Friday, March 3, 2023

Mississippi is Smoldering

David: When we rode into Mississippi several days ago we stopped at the state line and took selfies of the sign. I titled mine, “Mississippi is not burning.” An allusion to a famous quote from Civil Rights days. Even as I wrote that caption it made me a bit nervous. I can’t really characterize the state of race relations of an entire state in one sentence, especially not a state where I don’t live. But the picture was posted, and we rode on. 


This bike ride across the country takes us through a number of states that were part of the "Deep South," both active slave states and therefore part of the Confederacy during the Civil War, and States where the Civil Rights movement took especially sharp and often bloody form.  There is not just one way to characterize an entire State. It is not fair to define a person or a society entirely by their past.  Equally importantly, the places I've lived in "The North," places like Lancaster, Pennsylvania, Washington, D.C., and Goshen, Indiana, all have active patterns of discrimination and racism that are alive today, if lessened from the past.  If I were going to go looking for past and present patterns of racism, I would not have to travel to the South.

Nevertheless, here we are. And I was curious what signs of change there might be, as well as commemoration of the past.

 
One jarring reminder of the past was a sign along the white beaches of Biloxi, Mississippi. There was a sign announcing that this was the scene of a Civil Rights Wade In. I had never heard of this kind of civil rights protest or action. In 1963, Dr. Gilbert Mason, an African-American Physician and resident of Biloxi, led African-Americans onto the beaches of BIloxi, which was then either illegal or just "not done" by custom.  In either event, Dr. Mason and the others were beaten. They persisted for 5 years, at which time a Federal Court ruling opened the beaches to all residents. 

When I read that name, it seemed familiar.  Then I remembered seeing Dr. Mason's name above the main boulevard running alongside the beach in Biloxi. Somehow official attitudes toward Dr. Mason changed dramatically.  Which is wonderful.  The morning we biked along the beach, we passed two men sitting in the lawn chairs on the boardwalk, talking and laughing together.  Seemingly friends.  One was White, one was Black. They were my age, which meant they had been children during the events of 1963.  They would have remembered them.  Had they always been able to make friendships across racial lines?  Did their sitting there together indicate a change of heart on the part of one, or both of them?  Again, it was wonderful to see.

But I also remember a scene just a few miles inside the state line. I passed a line of cars beside the highway, parked one after the other, just off the main road. The line was several blocks long. As I got to the head of the line, I saw that they were turning into the parking lot in front of a public health clinic. Just down the road, I saw a billboard advertising free clinics four days a week, first come first served, no health insurance necessary.  
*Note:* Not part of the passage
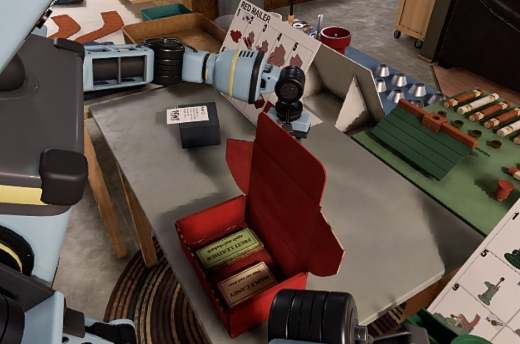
One of the main drivers for so many people to need this help is the fact that Mississippi has not accepted the enhanced Medicaid provisions made available through the Affordable Care Act. Which means that  hundreds or thousands of the poorest residents of Mississippi, who are overwhelmingly African-American, lack basic health insurance.  So racial discrimination, previously overt, and put into effect by law, continues today under a different guise.



It reminds me of a sign just prior to the State Line, commemorating a spot in that  Alabama  town where the "colored" students were schooled prior to 1948 and the Supreme Court decision outlawing official segregation of schools. That segregation no longer officially remains. But segregation continues in different forms. 

We parked our car one morning in the parking lot of the Lighthouse Apostolic Holiness Temple, a very large church in the countryside, with an attached daycare. I watched the young parents dropping off their children, White, Black, Hispanic and Vietnamese. All bringing their children to the same place.  I mentioned to the Director how refreshing it was to see so many of the racial groups voluntarily coming together.  She sighed. And said how difficult it is to create a place like that in the countryside of 
Alabama.  
I am sobered by the ways deep attitudes can remain in societies - North and South - long after the laws have changed.

1 comment:

  1. I appreciate your insights and observations as you journey on.